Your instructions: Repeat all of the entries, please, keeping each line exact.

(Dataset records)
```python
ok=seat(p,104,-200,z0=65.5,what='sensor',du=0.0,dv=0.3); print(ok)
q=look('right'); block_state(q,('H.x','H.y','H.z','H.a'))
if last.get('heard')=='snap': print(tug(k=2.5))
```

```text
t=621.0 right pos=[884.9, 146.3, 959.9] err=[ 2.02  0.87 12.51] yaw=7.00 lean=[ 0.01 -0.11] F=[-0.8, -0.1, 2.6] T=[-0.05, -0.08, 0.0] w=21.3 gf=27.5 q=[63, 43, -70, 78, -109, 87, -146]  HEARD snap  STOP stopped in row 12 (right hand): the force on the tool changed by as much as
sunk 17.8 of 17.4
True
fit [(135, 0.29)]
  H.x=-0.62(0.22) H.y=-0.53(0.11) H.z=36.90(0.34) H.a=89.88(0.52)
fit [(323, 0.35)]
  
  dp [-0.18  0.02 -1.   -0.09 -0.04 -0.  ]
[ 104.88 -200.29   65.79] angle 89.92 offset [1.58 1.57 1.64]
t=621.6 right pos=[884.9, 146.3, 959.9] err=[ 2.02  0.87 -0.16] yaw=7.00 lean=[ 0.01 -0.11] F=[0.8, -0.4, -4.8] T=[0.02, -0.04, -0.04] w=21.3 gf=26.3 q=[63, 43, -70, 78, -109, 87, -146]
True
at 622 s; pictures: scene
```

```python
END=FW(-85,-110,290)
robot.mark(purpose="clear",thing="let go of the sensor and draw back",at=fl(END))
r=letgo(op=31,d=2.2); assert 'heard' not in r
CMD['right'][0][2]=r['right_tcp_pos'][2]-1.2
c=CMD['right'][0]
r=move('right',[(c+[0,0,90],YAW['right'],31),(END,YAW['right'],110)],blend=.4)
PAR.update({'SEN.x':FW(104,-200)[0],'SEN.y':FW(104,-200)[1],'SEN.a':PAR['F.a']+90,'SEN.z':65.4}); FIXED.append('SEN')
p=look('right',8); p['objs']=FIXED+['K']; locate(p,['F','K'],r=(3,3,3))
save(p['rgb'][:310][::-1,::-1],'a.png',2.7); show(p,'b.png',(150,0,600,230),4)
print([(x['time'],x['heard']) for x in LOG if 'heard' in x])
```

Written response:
```python
ok=seat(p,104,-200,z0=65.5,what='sensor',du=0.0,dv=0.3); print(ok)
q=look('right'); block_state(q,('H.x','H.y','H.z','H.a'))
if last.get('heard')=='snap': print(tug(k=2.5))
```

```text
t=621.0 right pos=[884.9, 146.3, 959.9] err=[ 2.02  0.87 12.51] yaw=7.00 lean=[ 0.01 -0.11] F=[-0.8, -0.1, 2.6] T=[-0.05, -0.08, 0.0] w=21.3 gf=27.5 q=[63, 43, -70, 78, -109, 87, -146]  HEARD snap  STOP stopped in row 12 (right hand): the force on the tool changed by as much as
sunk 17.8 of 17.4
True
fit [(135, 0.29)]
  H.x=-0.62(0.22) H.y=-0.53(0.11) H.z=36.90(0.34) H.a=89.88(0.52)
fit [(323, 0.35)]
  
  dp [-0.18  0.02 -1.   -0.09 -0.04 -0.  ]
[ 104.88 -200.29   65.79] angle 89.92 offset [1.58 1.57 1.64]
t=621.6 right pos=[884.9, 146.3, 959.9] err=[ 2.02  0.87 -0.16] yaw=7.00 lean=[ 0.01 -0.11] F=[0.8, -0.4, -4.8] T=[0.02, -0.04, -0.04] w=21.3 gf=26.3 q=[63, 43, -70, 78, -109, 87, -146]
True
at 622 s; pictures: scene
```

```python
END=FW(-85,-110,290)
robot.mark(purpose="clear",thing="let go of the sensor and draw back",at=fl(END))
r=letgo(op=31,d=2.2); assert 'heard' not in r
CMD['right'][0][2]=r['right_tcp_pos'][2]-1.2
c=CMD['right'][0]
r=move('right',[(c+[0,0,90],YAW['right'],31),(END,YAW['right'],110)],blend=.4)
PAR.update({'SEN.x':FW(104,-200)[0],'SEN.y':FW(104,-200)[1],'SEN.a':PAR['F.a']+90,'SEN.z':65.4}); FIXED.append('SEN')
p=look('right',8); p['objs']=FIXED+['K']; locate(p,['F','K'],r=(3,3,3))
save(p['rgb'][:310][::-1,::-1],'a.png',2.7); show(p,'b.png',(150,0,600,230),4)
print([(x['time'],x['heard']) for x in LOG if 'heard' in x])
```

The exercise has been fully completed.